Этот случай не давал мне покоя: ведь я знал, что Лаффон прав. Н. тоже прекрасно знала, что я виноват. Хотя впоследствии все говорили, что он повел себя неправильно, но, думаю, многие втайне были на стороне Лаффона. И применение силы им тоже не понравилось. Я сразу же обменялся с ним рукопожатием, но Лаффон будет ненавидеть меня до конца своих дней. Хотя проявлять свою ненависть глупо с его стороны — не по причине нарушения христианских заповедей, а просто из-за дипломатических соображений. Если я когда-нибудь прославлюсь, уверен, он станет всем и каждому рассказывать, как мы дружили в юности, пока сам в это не поверит.
В гараже, где стоял наш автобус, мы познакомились с испанцем, представителем парфюмерной фирмы, он прекрасно говорил по-английски; от этого вежливого, приветливого человека невозможно было отделаться. Он пригласил нас в ресторан. Я шел с ним позади Моник, мы все время говорили на английском. На мгновение она оглянулась и посмотрела на меня, и я впервые почувствовал, что она восхищается мною.

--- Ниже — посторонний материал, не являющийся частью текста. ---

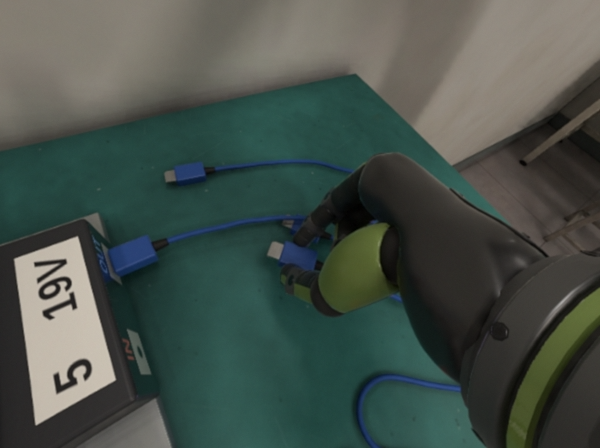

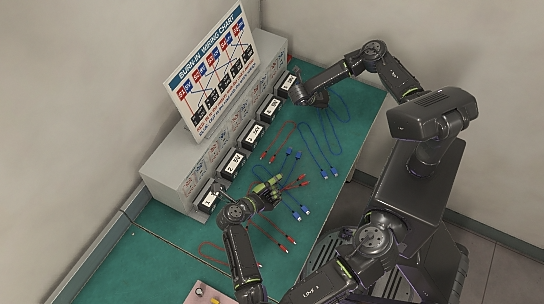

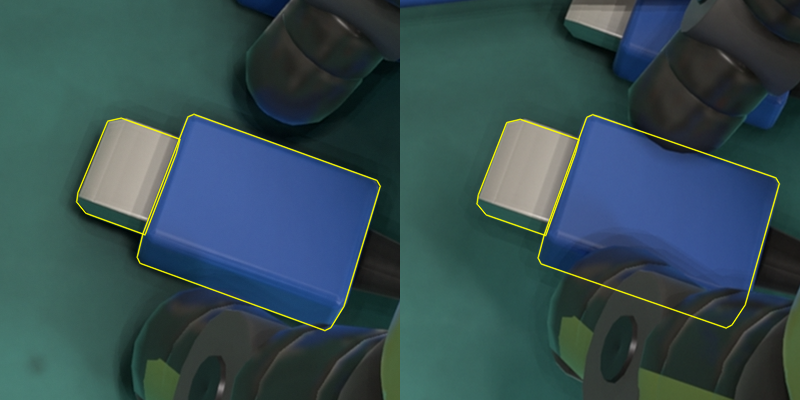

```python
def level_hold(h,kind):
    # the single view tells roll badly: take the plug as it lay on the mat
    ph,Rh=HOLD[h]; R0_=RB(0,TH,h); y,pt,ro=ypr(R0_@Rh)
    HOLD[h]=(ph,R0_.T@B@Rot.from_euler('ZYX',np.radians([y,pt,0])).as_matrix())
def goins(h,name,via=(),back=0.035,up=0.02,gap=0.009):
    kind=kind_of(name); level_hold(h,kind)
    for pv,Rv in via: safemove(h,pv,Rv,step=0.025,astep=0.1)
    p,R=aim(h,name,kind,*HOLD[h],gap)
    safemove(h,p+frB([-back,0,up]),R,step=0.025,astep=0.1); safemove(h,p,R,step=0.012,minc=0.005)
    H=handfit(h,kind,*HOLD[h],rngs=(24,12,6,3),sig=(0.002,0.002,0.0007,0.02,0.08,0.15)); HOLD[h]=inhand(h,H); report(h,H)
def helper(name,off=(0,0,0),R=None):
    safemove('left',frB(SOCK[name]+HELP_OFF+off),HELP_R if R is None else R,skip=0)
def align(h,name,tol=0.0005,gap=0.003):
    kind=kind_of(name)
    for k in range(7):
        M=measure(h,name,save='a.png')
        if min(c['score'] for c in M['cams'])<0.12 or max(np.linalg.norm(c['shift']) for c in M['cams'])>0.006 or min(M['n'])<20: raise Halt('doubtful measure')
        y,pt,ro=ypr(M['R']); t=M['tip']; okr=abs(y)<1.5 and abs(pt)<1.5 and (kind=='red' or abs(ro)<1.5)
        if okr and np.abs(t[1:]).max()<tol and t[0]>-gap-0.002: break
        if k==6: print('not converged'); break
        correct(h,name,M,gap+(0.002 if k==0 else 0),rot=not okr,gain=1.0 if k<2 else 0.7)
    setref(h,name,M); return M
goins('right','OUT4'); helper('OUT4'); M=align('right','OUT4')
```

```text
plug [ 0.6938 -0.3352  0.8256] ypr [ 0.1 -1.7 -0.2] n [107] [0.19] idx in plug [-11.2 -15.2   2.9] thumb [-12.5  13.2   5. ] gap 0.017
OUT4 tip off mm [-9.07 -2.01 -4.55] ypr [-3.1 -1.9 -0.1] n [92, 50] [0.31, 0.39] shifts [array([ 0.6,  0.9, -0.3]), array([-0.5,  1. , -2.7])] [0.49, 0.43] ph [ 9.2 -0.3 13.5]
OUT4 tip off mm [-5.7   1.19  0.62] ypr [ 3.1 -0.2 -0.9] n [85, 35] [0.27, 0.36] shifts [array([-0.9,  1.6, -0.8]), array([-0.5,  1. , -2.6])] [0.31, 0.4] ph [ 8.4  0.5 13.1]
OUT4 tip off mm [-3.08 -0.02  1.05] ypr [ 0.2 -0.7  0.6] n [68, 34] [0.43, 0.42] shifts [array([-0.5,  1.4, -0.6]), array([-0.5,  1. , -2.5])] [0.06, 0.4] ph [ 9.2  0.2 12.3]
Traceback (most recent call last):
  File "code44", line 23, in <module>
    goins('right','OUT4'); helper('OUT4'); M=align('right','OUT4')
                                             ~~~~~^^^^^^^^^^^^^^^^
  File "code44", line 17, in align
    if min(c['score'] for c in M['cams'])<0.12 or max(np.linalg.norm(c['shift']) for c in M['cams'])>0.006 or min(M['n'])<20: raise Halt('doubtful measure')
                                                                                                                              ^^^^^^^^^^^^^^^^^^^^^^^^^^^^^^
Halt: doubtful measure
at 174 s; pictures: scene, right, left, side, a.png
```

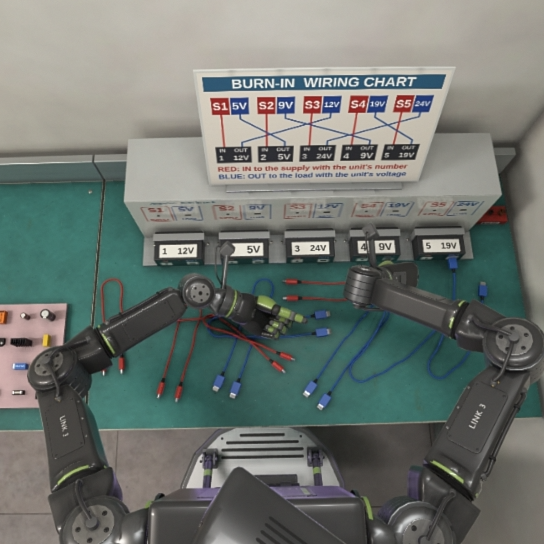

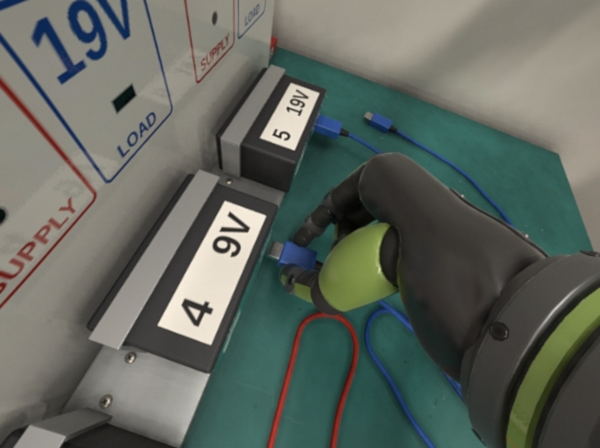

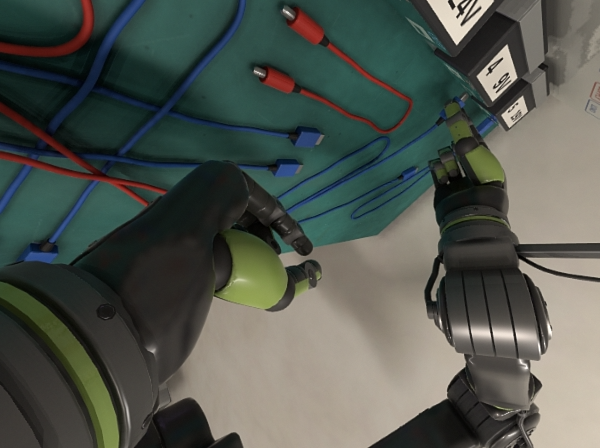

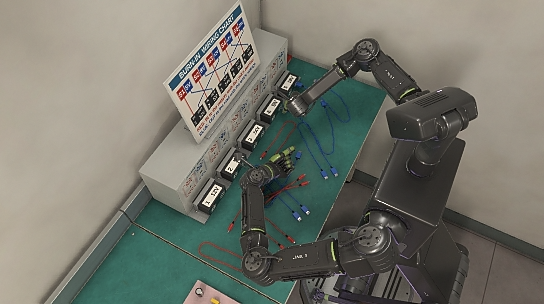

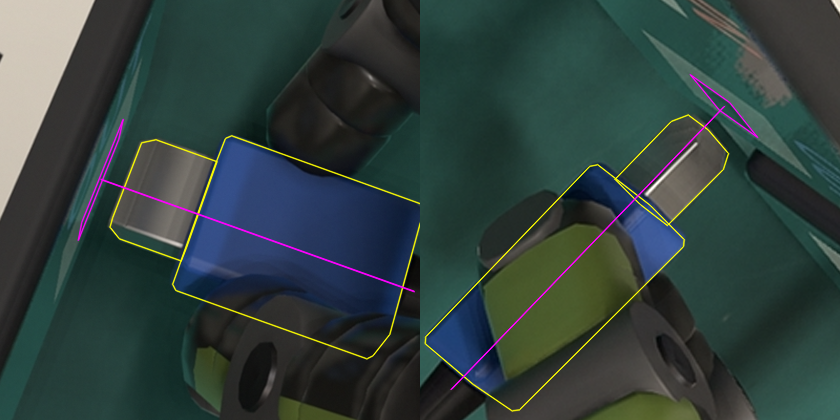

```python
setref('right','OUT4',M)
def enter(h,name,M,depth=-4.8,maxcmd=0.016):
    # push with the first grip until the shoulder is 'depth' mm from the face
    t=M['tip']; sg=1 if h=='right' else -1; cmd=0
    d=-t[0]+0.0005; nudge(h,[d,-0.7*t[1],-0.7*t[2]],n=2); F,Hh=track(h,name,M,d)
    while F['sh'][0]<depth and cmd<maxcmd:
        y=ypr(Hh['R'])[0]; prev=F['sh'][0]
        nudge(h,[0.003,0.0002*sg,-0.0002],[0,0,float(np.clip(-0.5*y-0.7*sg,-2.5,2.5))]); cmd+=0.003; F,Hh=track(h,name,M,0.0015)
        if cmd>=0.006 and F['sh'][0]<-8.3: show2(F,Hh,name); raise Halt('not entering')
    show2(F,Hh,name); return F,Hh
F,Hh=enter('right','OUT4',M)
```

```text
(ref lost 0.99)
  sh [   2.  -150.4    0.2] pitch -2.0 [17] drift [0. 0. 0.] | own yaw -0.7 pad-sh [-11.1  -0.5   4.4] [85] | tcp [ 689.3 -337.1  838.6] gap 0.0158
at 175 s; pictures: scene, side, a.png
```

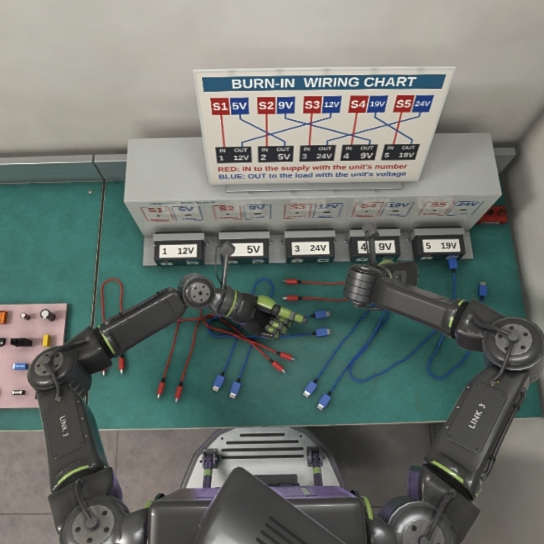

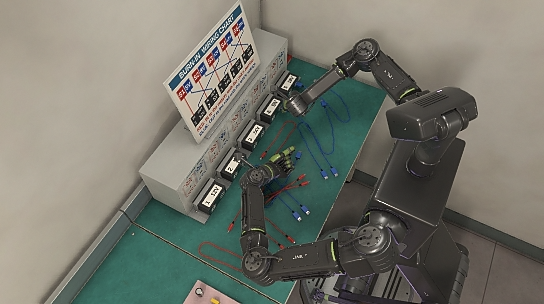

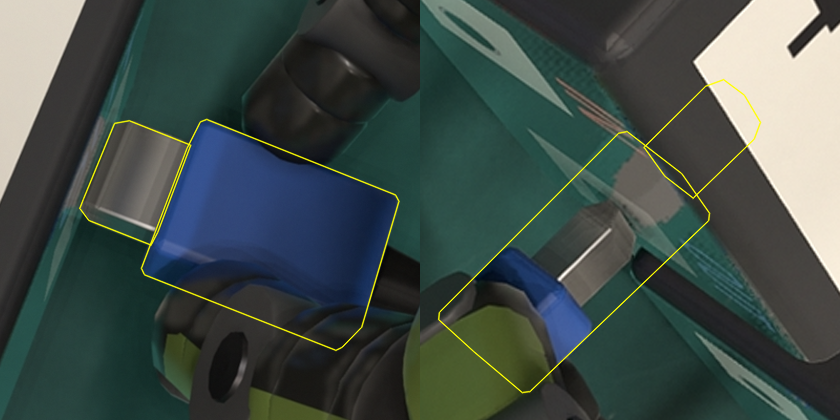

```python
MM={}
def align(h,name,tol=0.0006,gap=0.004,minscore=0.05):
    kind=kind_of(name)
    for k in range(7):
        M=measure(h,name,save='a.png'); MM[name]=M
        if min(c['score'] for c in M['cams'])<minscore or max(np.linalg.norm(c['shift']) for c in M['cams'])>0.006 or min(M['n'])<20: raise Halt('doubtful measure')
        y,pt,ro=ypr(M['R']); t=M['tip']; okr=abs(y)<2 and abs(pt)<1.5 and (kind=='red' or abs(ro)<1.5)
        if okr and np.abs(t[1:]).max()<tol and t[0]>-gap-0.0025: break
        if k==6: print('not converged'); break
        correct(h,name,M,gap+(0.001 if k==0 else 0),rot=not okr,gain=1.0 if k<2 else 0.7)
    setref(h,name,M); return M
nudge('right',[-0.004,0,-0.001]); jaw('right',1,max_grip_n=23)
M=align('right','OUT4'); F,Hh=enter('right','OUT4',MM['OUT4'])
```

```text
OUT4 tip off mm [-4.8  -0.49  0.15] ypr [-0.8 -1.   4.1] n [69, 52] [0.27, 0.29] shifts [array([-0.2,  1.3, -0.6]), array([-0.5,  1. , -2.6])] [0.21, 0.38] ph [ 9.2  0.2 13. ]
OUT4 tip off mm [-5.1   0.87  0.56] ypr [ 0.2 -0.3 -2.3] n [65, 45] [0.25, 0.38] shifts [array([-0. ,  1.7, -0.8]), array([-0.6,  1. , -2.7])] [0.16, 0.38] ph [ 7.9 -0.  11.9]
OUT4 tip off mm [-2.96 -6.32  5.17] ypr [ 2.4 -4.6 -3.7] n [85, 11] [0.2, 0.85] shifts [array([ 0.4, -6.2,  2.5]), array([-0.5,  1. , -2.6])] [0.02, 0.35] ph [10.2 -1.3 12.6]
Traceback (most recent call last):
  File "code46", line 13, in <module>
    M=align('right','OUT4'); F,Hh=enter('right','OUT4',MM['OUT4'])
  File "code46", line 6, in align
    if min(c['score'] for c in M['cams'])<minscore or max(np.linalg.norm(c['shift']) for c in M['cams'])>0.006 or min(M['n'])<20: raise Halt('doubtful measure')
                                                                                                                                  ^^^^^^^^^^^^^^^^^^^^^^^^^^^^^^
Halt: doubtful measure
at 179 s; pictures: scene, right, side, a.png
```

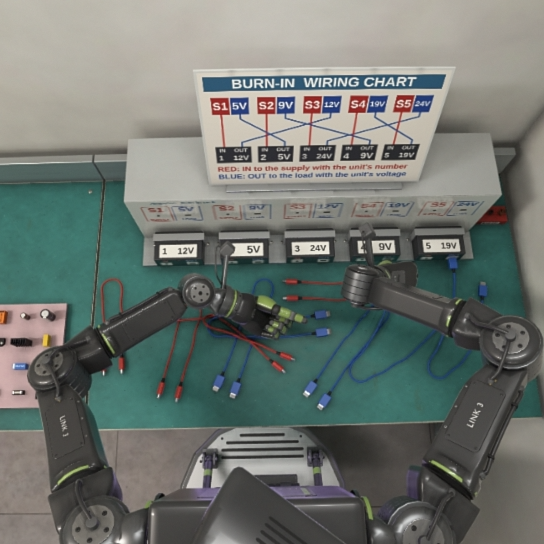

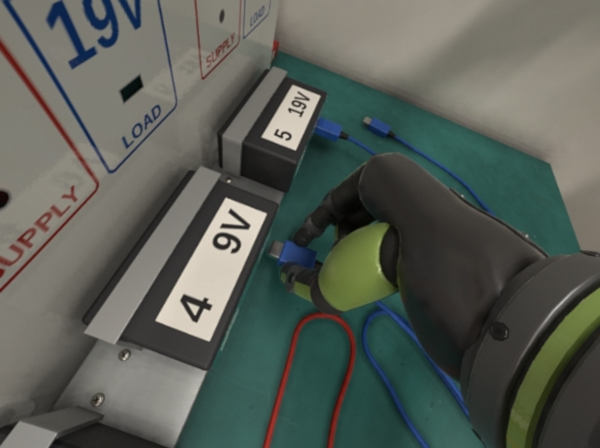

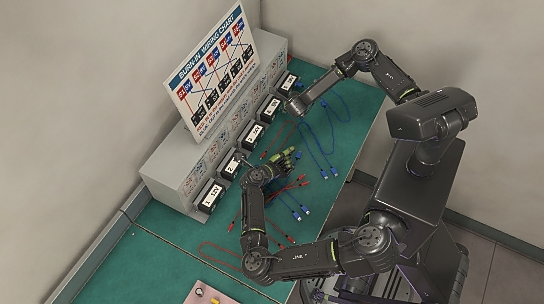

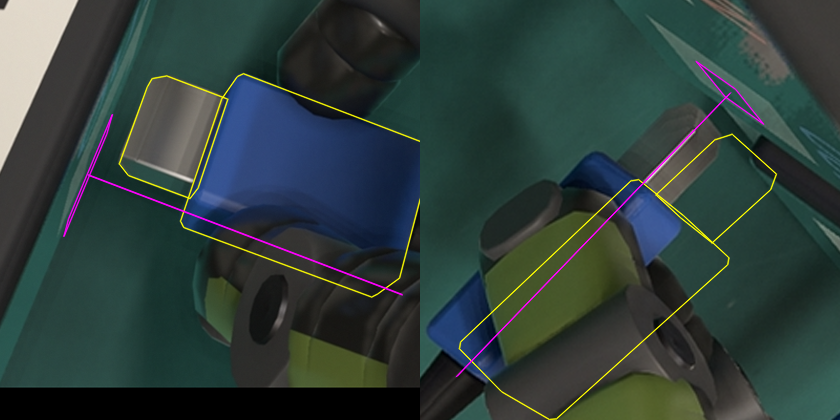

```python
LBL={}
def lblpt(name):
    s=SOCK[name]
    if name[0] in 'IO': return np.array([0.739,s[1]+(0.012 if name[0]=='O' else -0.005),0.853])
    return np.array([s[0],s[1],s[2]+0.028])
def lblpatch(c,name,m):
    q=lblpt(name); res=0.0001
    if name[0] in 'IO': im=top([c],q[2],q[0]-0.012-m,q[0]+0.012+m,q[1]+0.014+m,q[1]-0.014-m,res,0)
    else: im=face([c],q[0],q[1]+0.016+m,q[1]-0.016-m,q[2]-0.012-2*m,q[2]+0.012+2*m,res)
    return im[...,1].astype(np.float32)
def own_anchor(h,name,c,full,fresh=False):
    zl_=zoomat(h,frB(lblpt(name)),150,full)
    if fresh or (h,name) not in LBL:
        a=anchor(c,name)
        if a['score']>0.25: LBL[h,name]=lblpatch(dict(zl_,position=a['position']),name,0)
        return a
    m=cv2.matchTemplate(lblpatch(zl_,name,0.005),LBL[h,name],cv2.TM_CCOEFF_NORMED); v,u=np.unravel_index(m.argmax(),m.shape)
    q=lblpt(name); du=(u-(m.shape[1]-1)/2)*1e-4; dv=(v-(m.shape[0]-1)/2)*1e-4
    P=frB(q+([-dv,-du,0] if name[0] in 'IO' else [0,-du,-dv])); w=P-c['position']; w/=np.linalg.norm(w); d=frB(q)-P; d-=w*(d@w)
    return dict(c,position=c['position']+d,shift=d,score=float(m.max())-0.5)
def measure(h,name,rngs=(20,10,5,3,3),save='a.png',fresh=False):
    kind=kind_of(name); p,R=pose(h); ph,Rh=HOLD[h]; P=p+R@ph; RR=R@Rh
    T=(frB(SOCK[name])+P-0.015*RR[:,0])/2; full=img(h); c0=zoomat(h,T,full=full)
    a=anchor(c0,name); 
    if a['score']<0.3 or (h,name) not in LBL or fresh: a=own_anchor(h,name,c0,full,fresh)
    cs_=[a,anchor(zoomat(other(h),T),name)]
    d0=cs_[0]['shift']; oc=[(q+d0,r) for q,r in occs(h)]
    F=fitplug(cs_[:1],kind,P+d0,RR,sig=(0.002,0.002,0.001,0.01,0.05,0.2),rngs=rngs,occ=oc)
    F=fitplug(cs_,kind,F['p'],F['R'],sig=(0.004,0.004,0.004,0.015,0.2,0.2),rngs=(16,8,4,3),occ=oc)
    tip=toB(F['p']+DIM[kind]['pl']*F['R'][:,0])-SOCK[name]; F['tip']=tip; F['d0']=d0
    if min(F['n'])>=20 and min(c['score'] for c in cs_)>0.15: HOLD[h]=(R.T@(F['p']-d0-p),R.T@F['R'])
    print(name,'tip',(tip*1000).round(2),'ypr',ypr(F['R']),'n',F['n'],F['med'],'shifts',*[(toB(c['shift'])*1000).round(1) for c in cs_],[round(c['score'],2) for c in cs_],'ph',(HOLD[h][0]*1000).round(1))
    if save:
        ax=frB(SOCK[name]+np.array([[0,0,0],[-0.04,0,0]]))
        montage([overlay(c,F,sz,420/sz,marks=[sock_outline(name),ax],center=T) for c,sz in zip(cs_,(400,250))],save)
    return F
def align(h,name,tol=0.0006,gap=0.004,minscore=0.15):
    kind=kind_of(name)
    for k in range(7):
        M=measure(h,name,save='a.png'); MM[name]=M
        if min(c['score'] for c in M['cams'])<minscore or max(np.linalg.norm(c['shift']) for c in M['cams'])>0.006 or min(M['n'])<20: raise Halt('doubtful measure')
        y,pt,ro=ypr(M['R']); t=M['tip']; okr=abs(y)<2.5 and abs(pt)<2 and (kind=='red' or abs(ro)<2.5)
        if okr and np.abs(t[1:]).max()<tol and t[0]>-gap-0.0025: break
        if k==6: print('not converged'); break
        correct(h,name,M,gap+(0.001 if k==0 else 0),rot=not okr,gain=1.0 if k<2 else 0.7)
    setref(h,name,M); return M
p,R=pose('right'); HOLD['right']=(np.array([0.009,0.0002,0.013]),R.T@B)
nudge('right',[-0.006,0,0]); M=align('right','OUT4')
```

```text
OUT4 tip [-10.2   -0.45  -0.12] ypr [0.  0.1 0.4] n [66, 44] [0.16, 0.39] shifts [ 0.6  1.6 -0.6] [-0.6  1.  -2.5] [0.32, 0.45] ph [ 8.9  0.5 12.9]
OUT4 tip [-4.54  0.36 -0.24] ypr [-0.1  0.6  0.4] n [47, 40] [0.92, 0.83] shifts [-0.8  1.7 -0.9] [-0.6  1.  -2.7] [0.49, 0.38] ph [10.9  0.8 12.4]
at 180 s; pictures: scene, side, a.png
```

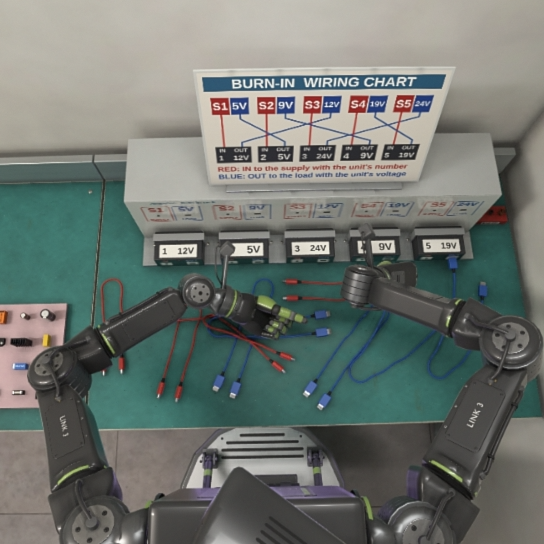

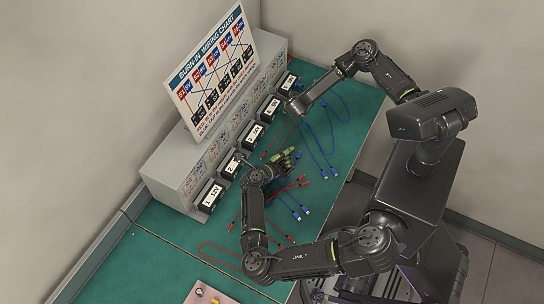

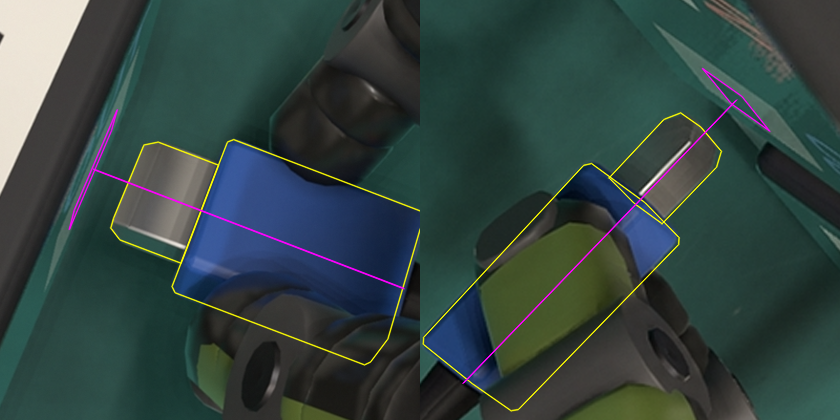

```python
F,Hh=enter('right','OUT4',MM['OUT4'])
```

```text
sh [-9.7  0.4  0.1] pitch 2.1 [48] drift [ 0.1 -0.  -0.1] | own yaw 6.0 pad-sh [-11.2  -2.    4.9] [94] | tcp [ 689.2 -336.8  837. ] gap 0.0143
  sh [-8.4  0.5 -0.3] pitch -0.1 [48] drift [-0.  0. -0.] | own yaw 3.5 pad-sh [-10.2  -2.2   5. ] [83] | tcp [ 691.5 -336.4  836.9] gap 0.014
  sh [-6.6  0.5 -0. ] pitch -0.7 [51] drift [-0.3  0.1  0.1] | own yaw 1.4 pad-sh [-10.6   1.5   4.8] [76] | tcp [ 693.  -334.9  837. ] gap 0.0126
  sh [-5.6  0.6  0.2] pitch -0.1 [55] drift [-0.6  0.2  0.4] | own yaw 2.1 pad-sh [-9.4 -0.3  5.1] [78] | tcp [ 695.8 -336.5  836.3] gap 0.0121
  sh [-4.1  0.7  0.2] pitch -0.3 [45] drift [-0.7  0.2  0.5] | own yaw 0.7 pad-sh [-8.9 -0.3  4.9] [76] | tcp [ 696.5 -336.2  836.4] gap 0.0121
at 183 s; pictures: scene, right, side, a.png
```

— Здорово, правда? — сказал я сухо. — Говорю как на родном языке.
Слегка озадаченная, она наградила меня робкой улыбкой малолетки. Я пытался вытянуть из испанца какую-нибудь информацию о франкистском режиме, но он сказал, что все идет как надо. Похоже, он говорил так не из-за страха, а просто ему наплевать на политику. Испанец привел нас в винный магазинчик, где продавали изумительную малагу, вино коричневого цвета, с нежным букетом и экзотическим привкусом абрикоса. Обед в маленьком ресторанчике; я сидел рядом с Моник — место, которое трудно сохранить. Предпочитаю сидеть напротив, откуда могу постоянно смотреть на нее. Сидя рядом, я считаю своим долгом ее развлекать, а это нелегко. Мне никогда не удается говорить с ней по французски так, чтобы она хорошо меня понимала. Другие понимают, но не она. Моник морщит лоб и задумчиво произносит:
— Je ne comprends jamais ce que vous dotes[377].